6. Broader Implications, Limitations, and Prospective Directions

Embedding scaling in LongCat-Flash-Lite enables an expanded Pareto frontier in parameter efficiency beyond the MoE "sweet spot" ($r = P/P_\textrm{act}$), yielding improved performance for a given activation budget. N-gram embeddings furnish richer local contextualization to the model, abetting zero-shot generalization and agentic task completion while containing compute and interconnect demands at inference time.

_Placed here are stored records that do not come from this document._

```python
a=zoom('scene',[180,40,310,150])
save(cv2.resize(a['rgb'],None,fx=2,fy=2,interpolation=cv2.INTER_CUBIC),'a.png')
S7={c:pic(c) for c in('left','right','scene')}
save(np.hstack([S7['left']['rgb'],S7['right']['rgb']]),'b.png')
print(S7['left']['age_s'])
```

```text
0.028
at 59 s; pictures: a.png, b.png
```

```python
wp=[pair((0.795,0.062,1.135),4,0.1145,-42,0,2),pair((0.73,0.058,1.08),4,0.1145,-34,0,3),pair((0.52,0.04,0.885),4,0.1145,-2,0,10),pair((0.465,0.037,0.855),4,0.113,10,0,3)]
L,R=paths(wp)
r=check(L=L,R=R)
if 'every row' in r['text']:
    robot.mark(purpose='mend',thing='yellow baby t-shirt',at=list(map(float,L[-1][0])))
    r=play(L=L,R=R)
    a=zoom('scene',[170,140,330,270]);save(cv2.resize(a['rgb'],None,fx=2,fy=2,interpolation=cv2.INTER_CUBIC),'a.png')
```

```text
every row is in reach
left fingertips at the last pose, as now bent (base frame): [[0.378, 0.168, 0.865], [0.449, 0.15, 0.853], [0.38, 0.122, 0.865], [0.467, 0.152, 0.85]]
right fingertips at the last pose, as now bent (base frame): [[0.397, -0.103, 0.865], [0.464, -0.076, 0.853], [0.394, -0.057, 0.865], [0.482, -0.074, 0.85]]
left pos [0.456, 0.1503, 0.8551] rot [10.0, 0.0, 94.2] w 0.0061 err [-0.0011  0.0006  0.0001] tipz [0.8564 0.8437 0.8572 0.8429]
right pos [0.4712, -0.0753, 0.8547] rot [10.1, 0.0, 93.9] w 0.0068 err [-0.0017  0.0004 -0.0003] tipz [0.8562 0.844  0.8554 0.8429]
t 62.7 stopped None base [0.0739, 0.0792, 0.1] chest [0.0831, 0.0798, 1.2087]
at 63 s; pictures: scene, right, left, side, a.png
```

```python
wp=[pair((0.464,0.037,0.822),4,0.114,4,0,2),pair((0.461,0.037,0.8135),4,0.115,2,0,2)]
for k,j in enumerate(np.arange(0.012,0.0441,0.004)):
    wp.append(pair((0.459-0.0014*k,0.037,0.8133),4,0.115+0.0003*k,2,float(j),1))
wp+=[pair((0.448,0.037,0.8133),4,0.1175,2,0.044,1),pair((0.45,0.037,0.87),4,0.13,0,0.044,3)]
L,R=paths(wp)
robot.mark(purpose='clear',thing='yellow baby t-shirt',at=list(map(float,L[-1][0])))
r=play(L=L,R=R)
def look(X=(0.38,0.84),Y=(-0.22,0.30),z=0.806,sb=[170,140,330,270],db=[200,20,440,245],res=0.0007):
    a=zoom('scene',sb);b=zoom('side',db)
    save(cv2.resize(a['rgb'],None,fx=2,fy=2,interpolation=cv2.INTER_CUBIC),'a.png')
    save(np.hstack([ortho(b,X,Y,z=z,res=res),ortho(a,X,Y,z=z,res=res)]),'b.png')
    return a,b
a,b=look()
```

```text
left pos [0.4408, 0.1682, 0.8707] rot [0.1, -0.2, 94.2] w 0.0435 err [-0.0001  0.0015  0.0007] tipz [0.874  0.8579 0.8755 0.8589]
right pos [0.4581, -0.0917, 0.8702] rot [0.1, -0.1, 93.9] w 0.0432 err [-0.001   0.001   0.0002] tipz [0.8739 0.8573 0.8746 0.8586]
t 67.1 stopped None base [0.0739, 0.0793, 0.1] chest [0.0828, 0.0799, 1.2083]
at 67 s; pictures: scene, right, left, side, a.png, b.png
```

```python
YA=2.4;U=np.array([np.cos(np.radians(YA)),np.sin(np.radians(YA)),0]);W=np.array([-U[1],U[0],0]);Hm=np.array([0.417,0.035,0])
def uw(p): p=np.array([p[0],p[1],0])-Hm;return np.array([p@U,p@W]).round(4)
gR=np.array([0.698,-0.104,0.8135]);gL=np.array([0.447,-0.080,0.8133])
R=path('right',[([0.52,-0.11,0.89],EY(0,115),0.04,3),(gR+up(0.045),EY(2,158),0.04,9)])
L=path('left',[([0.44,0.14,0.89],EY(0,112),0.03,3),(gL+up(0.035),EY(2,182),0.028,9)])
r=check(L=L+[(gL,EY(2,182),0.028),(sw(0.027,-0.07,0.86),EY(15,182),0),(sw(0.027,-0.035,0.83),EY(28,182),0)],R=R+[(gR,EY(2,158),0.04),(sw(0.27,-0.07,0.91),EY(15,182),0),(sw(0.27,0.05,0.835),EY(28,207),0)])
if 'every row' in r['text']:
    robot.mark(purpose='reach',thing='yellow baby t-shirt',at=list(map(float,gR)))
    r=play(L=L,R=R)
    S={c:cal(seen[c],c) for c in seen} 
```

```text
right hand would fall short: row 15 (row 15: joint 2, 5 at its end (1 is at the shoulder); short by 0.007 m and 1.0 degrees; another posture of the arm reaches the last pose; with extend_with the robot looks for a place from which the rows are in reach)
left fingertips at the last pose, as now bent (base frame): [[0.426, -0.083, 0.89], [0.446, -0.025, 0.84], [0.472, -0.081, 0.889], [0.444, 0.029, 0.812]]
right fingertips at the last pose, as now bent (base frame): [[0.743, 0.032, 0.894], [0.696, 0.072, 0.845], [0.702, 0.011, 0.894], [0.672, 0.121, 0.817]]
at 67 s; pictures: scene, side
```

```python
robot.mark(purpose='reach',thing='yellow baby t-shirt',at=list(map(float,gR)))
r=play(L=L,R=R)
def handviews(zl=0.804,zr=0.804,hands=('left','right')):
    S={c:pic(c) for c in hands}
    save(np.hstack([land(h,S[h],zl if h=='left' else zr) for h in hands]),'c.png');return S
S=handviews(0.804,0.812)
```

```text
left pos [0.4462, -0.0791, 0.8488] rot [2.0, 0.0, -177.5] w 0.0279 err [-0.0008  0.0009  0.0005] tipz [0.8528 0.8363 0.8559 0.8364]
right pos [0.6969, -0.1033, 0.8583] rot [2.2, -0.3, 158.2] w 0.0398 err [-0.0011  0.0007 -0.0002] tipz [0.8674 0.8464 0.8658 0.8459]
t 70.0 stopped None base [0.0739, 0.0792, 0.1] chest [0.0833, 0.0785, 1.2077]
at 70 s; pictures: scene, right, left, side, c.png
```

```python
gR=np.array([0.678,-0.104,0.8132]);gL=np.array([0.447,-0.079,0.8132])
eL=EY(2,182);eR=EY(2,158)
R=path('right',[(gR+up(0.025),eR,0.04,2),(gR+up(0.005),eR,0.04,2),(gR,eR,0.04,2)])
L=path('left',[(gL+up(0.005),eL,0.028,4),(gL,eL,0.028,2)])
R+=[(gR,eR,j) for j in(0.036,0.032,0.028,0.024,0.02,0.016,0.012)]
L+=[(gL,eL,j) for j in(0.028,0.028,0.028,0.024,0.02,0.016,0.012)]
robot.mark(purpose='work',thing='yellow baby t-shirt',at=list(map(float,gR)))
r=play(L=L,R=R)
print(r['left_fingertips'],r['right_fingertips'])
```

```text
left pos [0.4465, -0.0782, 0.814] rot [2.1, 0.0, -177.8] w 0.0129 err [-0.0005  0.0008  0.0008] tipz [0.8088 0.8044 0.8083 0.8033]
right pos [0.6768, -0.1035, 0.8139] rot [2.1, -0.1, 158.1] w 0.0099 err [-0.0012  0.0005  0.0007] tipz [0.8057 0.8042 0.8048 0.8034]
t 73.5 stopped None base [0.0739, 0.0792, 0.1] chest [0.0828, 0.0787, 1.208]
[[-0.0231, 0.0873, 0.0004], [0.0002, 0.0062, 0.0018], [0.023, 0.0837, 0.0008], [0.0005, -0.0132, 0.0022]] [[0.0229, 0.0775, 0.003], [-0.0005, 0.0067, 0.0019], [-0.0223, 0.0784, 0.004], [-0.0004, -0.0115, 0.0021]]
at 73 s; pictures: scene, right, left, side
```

However, allocating large Pe imposes elevated GPU memory requirements. Hash collisions and embedding initialization require precise management, particularly as vocabularies scale. Deep architectures ($L \gg 40$) may attenuate embedding impact, constraining some scaling benefits.

Future directions articulated include: deploying N-gram branches as standalone draft models, instituting early rejection via embedding confidence for speculative decoding, exploring per-layer N-gram embeddings with dynamic allocation, and extending embedding scaling to multi-modal and retrieval-augmented setups.

LongCat-Flash-Lite establishes that large embedding allocations, paired with MoE sparsity and system-level acceleration, yield performance and efficiency competitive with or exceeding specialized MoE and dense models in the 48–80B parameter regime for both language and coding tasks, substantiated by extensive empirical validation (Liu et al., 29 Jan 2026).